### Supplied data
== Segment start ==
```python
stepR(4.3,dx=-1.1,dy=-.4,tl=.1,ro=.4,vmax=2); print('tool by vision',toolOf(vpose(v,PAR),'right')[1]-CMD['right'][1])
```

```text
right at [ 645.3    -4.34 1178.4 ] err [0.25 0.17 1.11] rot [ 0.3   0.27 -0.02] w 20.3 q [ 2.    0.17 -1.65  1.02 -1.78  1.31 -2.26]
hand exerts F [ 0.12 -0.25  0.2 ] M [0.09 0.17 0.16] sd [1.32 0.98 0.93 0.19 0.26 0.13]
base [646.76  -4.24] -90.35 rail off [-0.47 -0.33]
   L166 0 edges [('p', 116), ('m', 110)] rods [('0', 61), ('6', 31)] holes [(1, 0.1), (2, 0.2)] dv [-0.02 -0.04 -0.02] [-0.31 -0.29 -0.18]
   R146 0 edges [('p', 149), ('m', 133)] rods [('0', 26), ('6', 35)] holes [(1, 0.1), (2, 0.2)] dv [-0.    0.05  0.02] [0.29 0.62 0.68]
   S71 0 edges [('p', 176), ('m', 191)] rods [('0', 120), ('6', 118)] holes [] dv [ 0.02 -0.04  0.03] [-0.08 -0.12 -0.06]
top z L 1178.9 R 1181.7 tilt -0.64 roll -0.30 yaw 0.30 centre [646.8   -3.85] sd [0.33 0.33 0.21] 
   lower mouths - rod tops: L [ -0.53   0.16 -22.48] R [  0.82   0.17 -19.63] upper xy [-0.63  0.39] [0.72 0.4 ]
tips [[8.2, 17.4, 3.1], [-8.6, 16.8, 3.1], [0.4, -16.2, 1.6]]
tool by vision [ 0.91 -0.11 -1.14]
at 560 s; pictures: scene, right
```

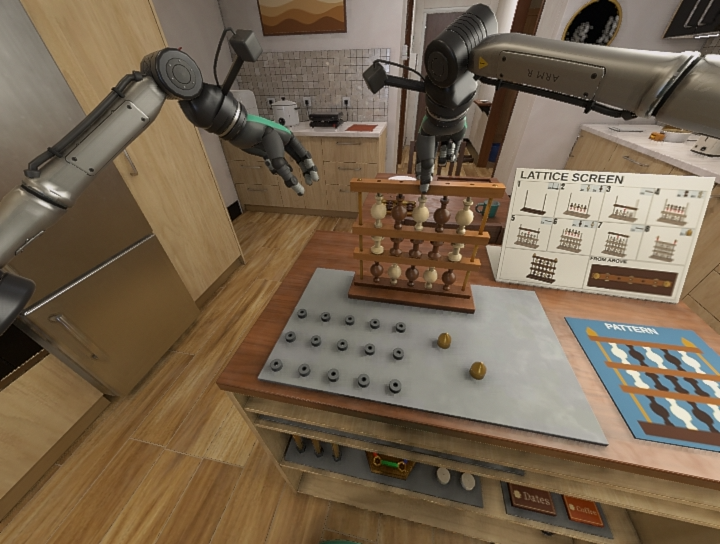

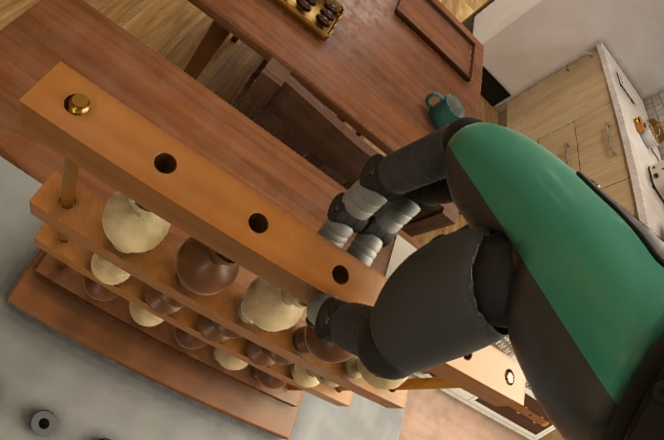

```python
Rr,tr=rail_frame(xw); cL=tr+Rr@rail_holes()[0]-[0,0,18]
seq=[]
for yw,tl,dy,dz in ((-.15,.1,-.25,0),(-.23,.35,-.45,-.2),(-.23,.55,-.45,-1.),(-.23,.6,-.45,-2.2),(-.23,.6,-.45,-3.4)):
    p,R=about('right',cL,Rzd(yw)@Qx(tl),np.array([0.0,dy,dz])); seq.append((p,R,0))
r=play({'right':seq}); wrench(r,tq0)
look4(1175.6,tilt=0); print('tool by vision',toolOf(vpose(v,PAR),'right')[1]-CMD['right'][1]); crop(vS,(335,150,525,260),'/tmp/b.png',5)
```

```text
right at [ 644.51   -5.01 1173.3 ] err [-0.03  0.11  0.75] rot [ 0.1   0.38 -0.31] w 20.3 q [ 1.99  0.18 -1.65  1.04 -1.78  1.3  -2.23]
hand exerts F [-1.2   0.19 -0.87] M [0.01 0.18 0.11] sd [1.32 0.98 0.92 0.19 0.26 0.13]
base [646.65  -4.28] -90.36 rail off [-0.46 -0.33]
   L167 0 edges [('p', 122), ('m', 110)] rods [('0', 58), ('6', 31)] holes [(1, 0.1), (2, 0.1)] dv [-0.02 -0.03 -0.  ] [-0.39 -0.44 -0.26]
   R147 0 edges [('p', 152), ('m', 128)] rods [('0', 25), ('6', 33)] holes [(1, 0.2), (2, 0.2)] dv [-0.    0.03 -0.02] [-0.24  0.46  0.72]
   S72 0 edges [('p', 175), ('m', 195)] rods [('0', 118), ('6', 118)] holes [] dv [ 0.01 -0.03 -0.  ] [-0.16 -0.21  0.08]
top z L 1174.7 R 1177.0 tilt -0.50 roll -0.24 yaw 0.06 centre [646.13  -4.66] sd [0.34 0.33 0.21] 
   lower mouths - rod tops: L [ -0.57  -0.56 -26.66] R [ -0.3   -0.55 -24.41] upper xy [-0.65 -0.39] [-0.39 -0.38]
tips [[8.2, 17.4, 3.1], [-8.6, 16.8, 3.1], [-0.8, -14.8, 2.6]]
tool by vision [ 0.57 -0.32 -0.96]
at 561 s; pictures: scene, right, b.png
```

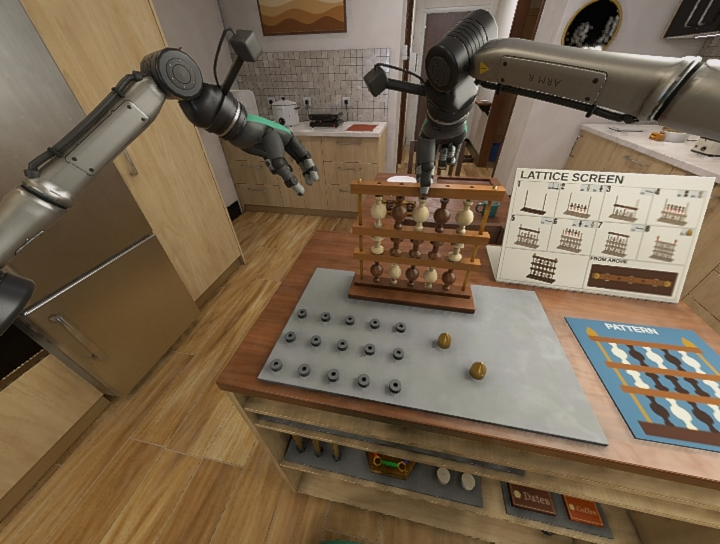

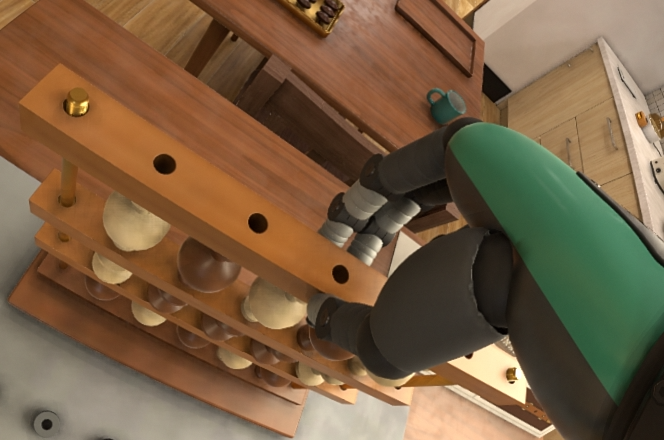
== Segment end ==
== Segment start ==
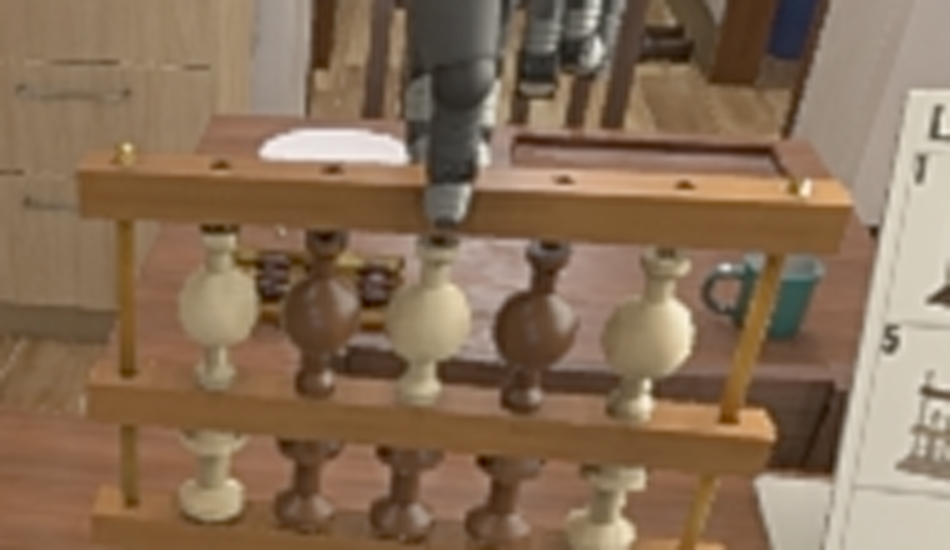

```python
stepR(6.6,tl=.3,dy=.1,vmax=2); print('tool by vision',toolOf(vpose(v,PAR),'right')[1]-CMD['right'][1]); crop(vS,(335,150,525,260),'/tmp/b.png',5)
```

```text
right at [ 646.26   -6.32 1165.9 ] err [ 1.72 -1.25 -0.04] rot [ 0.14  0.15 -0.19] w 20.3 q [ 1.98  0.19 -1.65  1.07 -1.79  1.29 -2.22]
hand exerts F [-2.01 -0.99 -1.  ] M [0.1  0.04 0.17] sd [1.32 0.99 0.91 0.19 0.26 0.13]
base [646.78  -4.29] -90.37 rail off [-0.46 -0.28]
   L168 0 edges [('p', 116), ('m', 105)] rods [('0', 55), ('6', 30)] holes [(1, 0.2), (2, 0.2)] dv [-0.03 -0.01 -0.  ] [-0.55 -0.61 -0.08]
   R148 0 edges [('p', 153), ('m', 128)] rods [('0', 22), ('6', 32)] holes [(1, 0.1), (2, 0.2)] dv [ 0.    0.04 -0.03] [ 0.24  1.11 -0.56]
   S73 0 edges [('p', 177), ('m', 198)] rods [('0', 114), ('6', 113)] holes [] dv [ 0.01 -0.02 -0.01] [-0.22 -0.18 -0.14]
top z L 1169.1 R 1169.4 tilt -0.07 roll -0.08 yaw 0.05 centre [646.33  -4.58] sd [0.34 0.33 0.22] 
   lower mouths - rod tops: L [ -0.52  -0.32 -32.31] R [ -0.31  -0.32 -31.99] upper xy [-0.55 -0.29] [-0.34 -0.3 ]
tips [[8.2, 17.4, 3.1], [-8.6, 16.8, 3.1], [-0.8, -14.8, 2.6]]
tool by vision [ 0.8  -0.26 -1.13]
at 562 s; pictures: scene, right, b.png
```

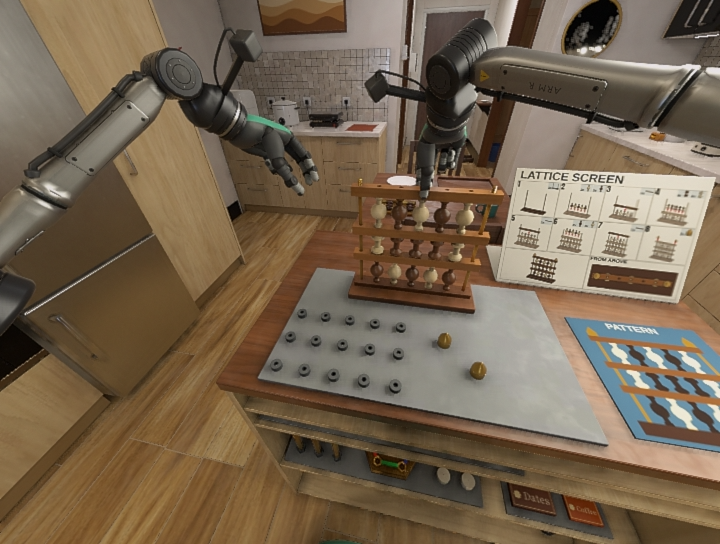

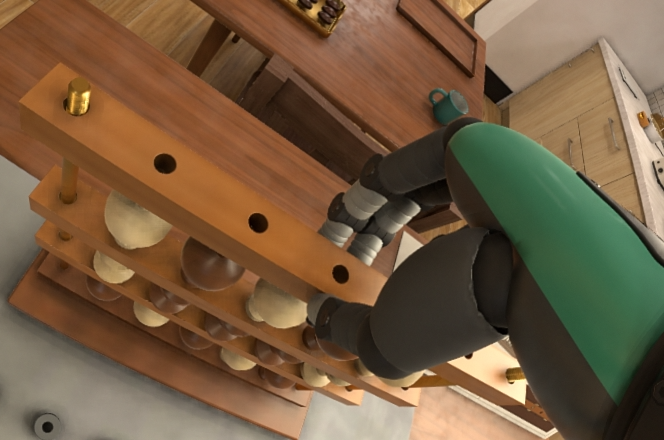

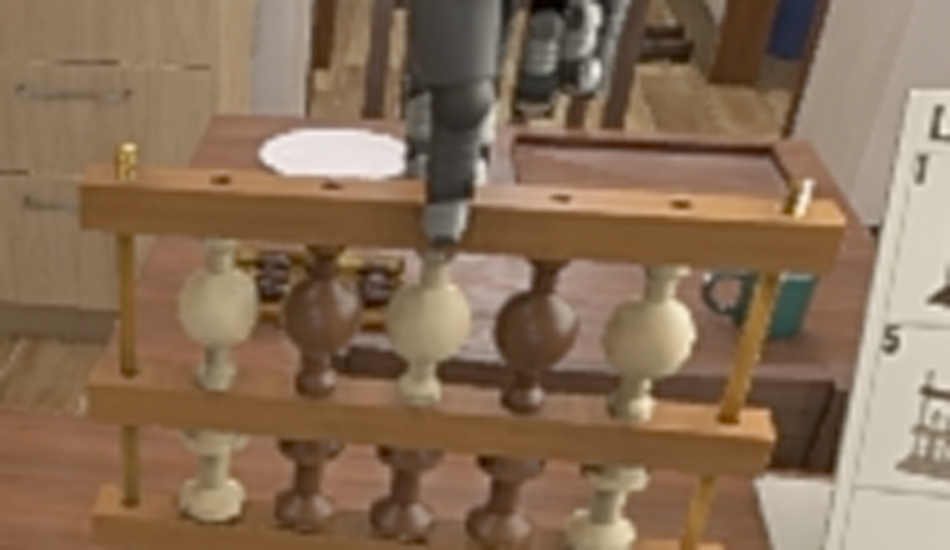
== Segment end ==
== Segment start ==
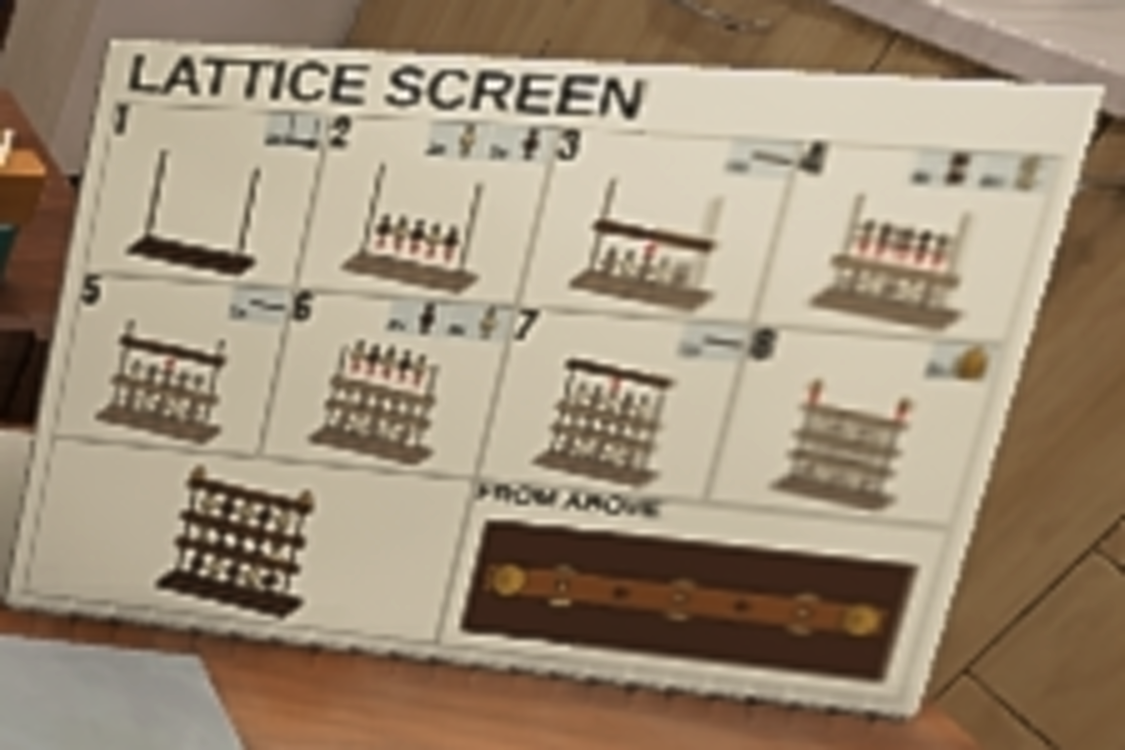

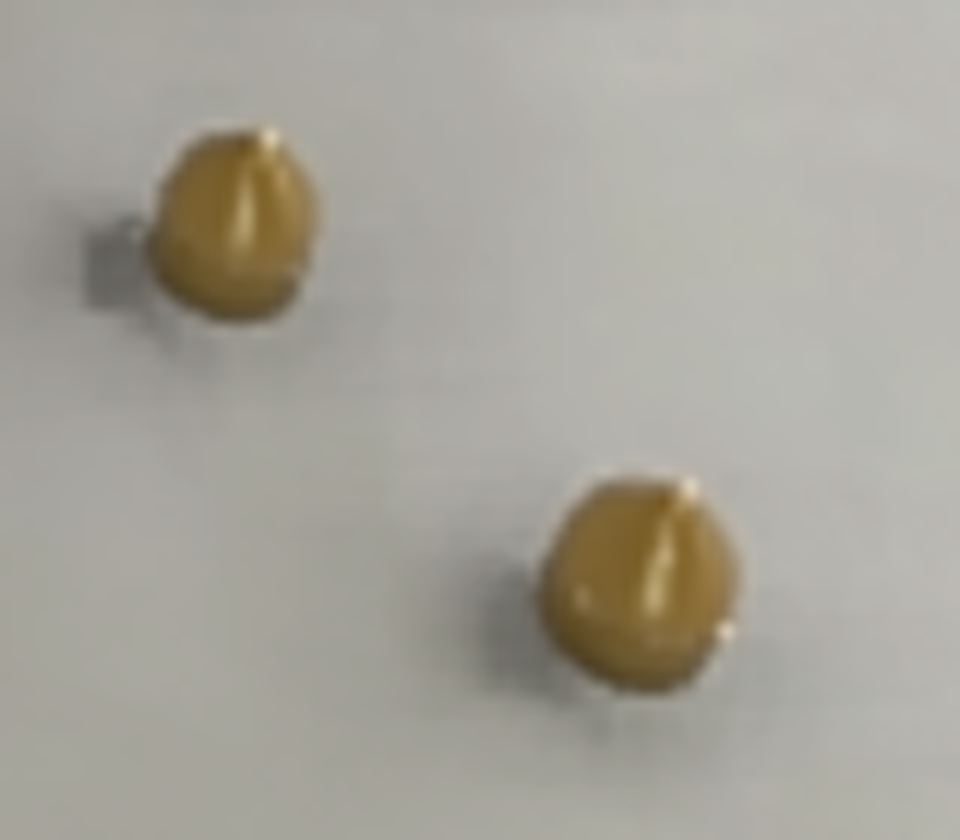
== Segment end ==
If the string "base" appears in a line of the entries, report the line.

base [646.76  -4.24] -90.35 rail off [-0.47 -0.33]
base [646.65  -4.28] -90.36 rail off [-0.46 -0.33]
base [646.78  -4.29] -90.37 rail off [-0.46 -0.28]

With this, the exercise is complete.